Perhaps the most surprising argument is found in Chapter Eight: “ Ecquis Erit Modus? : The Vergilian Critique of Elegiac Amor ( Ecl. 10).” Building on the argument laid out in the previous chapter, Davis shows how the poet brings his investigation of insanus amor to a brilliant crescendo in this final poem: “[Vergil employs] the brilliant rhetorical strategy of making Gallus, the very inventor of Latin erotic elegy, enact his own emotional drama…[such that] the Vergilian critique of unbridled eros is indirectly mediated through the person of the elegiac amator himself” (141). The analysis is both persuasive and, for this reader, enjoyable. As the embodiment of elegiac poetry, Gallus resists any therapeutic solutions to assuage his pain, clinging instead—as the elegiac poet must—to the psychosis that informs his genre. Directing our attention to the numerous elegiac topoi in the poem, Davis unveils a unique generic experiment: “the transposition of the theme of elegiac amor to the genre of bucolic” poetry (144). Not surprisingly, the insanus amor requisite for elegiac is found wanting by the philosophical poet. The bucolic pose cannot sustain an elegiac poet who, like Meliboeus in Eclogue 1, refuses to relinquish his dementia.

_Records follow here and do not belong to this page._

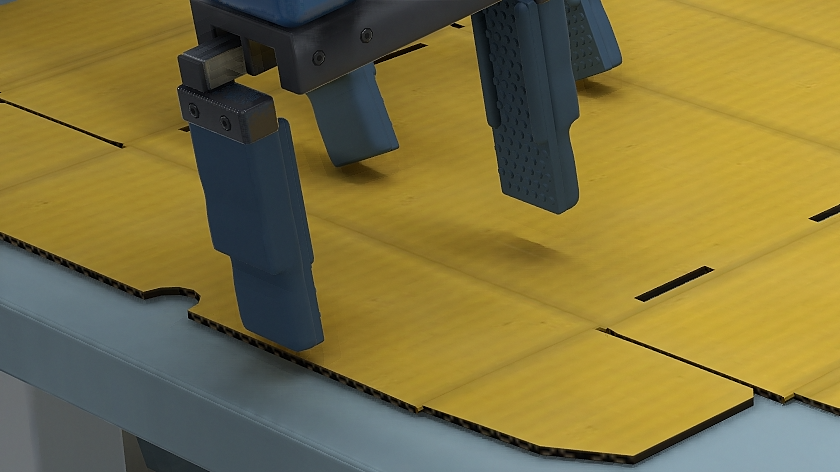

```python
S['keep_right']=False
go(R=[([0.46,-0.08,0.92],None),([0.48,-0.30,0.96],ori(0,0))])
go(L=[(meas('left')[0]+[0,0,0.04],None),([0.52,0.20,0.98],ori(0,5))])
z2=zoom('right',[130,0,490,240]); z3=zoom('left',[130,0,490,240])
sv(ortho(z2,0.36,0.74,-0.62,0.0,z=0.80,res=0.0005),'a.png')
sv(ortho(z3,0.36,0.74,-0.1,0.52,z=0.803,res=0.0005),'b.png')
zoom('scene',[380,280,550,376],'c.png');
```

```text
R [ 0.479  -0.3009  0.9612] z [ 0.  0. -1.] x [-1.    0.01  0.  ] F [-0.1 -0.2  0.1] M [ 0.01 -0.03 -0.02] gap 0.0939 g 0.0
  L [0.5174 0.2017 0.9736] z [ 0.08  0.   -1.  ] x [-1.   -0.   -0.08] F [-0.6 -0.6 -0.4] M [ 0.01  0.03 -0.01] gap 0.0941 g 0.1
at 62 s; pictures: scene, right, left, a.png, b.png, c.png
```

Yet philosophical criticism notwithstanding, Davis shows how, using the trope of amare as devotion to literature, the poet’s concluding song remains a tribute to his friend.
The final chapter, “Postlude: Dulcis Parthenope ” concisely summarizes Davis’s thesis and again addresses the poet’s use of Epicurean philosophy not as a didactic treatise but as means to explore “the central problematic informing the human effort to achieve happiness” (165). Returning once again to Book II of the Georgics, Davis contends that the common denominator for human happiness (in both the Georgics and the Eclogues) is understanding: “Above all, Vergil explicitly enunciates the view that true felicity is founded on sound cognitive premises” (168). This book is insightful and engaging; amatores of Vergil’s Eclogues (scholars, students, or enthusiasts) will find the work accessible and profitable.
Notes
1. The phrase was coined by A. Traina, (1986) [1965]: “ ‘Si numquam fallit imago’: Riflessioni sulle Bucoliche e l’epicuresmo.” In Poeti latini (e neolatini): Note e saggi filologici. 2 nd ed. Bologna: 163-174.
2. Davis credits I.M. Du Quesnay (1976) with suggesting the Vergilian invention of the apotheosis of Daphne: “Vergil’s Fourth Eclogue.” Papers of the Liverpool Latin Seminar 1: 25-100.
3.The quotation is from Traina (1986), p.74.